- Genre: Antique motor and boat festival
- Frequency: Annual (second weekend of August)
- Locations: Wallaceburg, Ontario, Canada
- Coordinates: 42°35′38″N 82°23′06″W﻿ / ﻿42.59378°N 82.3849°W
- Years active: 1988–present
- Founders: Donald "Chip" Gordon
- Attendance: ~30,000

= Wallaceburg Antique Motor and Boat Outing =

Annual summer festival in Canada

The Wallaceburg Antique Motor and Boat Outing (WAMBO) in Wallaceburg, Ontario, Canada, is an annual summer festival of antique, classic, and specialty vehicles. With its access to Lake Saint Clair and the Great Lakes, the large Sydenham River goes through the centre of the town, facilitating many boat moorings.

== History ==

Started in 1988, the festival takes place on the second weekend of August every year, attracting approximately 30,000 visitors to see antique boats, cars, motorcycles, airplanes, fire trucks, tractors, and other various antique vehicles. Initiated in part by former town councillor Donald 'Chip' Gordon (c. 1947–2012), he had a vision of revitalising the bustling Wallaceburg downtown area. WAMBO now provides a temporary boost to the local economy. The name itself was styled along with a popular action movie at the time, Rambo.

Gordon stated he had done a deal to keep the rain away; the event to 2016 only experiencing one wash-out on a Saturday in 2009.

Economic reasons including higher fuel prices saw boat numbers reduce from the mid-1990s with over 100 boats in the Sydenham basin, to 83 in 2006, and an expected thirty in 2013.

== Activities ==

Admission fees to attendees are not charged, with festival costs met by local businesses, sponsorships, and donations.

In addition to antique vehicle exhibitions, WAMBO also includes a number of other significant events: A car dream cruise, soap box races, a toy show, art in the park, live bands, food vendors, art and craft vendors, pioneer crafts at the museum, camping in Crothers Park, and free admission to the Wallaceburg and District Museum. Live entertainment has included an Eagles tribute band (2013), and a Supertramp tribute band (2022). A regular function is a large interdenominational church service on Sunday, under what was a few hours earlier the large beer tent.

After ringing of the bell, the events usually commence with the Terry Glover Memorial Cruise procession of classic cars. The cruise commenced in 2002 and named after Glover who was a long-time volunteer to WAMBO (he died in 2006). In 2013 another activity was added to the list, creating a boat made of cardboard and duct tape.

A lawn mower race commenced in 2002, absent during some intermittent periods, and was again held at the 2016 WAMBO.
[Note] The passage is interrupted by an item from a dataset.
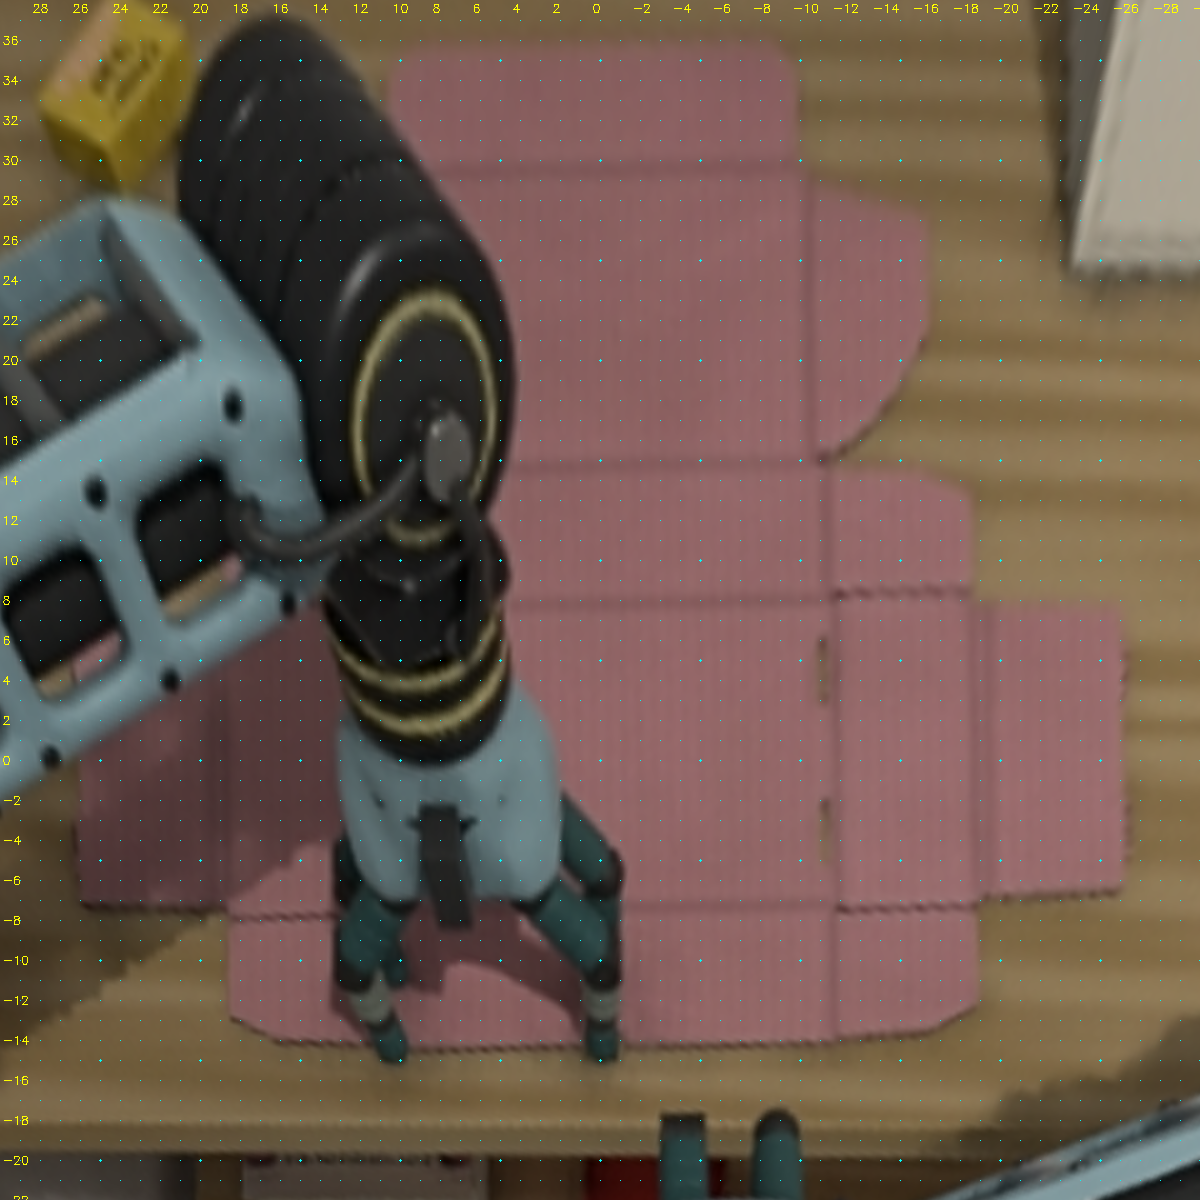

The twenty-fifth WAMBO (Friday 9 August to Sunday 11 August 2013) would see the bell rung twenty-five times, was expected to draw a crowd of 30,000 persons, and thirty-five fire trucks participating.
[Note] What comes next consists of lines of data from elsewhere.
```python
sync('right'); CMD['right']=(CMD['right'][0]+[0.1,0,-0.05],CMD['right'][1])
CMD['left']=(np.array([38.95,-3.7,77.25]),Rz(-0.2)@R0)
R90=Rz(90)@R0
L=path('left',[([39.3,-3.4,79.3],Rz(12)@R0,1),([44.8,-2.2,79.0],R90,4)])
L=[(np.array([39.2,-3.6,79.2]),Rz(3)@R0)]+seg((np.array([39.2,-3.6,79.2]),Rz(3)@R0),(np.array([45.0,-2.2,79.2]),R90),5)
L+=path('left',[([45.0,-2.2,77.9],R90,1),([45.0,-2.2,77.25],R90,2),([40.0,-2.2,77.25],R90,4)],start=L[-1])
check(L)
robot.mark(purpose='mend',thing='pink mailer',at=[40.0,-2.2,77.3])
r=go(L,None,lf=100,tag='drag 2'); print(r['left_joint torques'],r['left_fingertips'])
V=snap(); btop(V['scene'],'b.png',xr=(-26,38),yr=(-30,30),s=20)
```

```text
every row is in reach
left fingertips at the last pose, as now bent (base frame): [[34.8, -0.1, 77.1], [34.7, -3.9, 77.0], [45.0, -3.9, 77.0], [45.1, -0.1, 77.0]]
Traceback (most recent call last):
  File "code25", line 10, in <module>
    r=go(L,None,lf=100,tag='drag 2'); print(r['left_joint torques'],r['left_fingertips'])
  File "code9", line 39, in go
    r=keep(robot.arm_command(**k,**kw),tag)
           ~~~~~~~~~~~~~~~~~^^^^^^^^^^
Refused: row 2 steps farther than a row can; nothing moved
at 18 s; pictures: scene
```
Due to the COVID-19 pandemic in 2020, WAMBO was cancelled for the first time in the festival's history. WAMBO 2021 was scaled down and held from 8 to 9 October with 155 cars down the downtown streets, and the year's final farmers market. WAMBO 2022 saw a return to the full festival, with over 260 registered vehicles.

The thirty-seventh WAMBO (Friday 8 August to Sunday 10 August 2025), held in conjunction to the town's 150th celebrations and concert, saw about 200 motor vehicles on display (up from 160 the year before). The 2025 festival was preceded by a large '3Rivers Roll' bicycling event, which had commenced in 2017.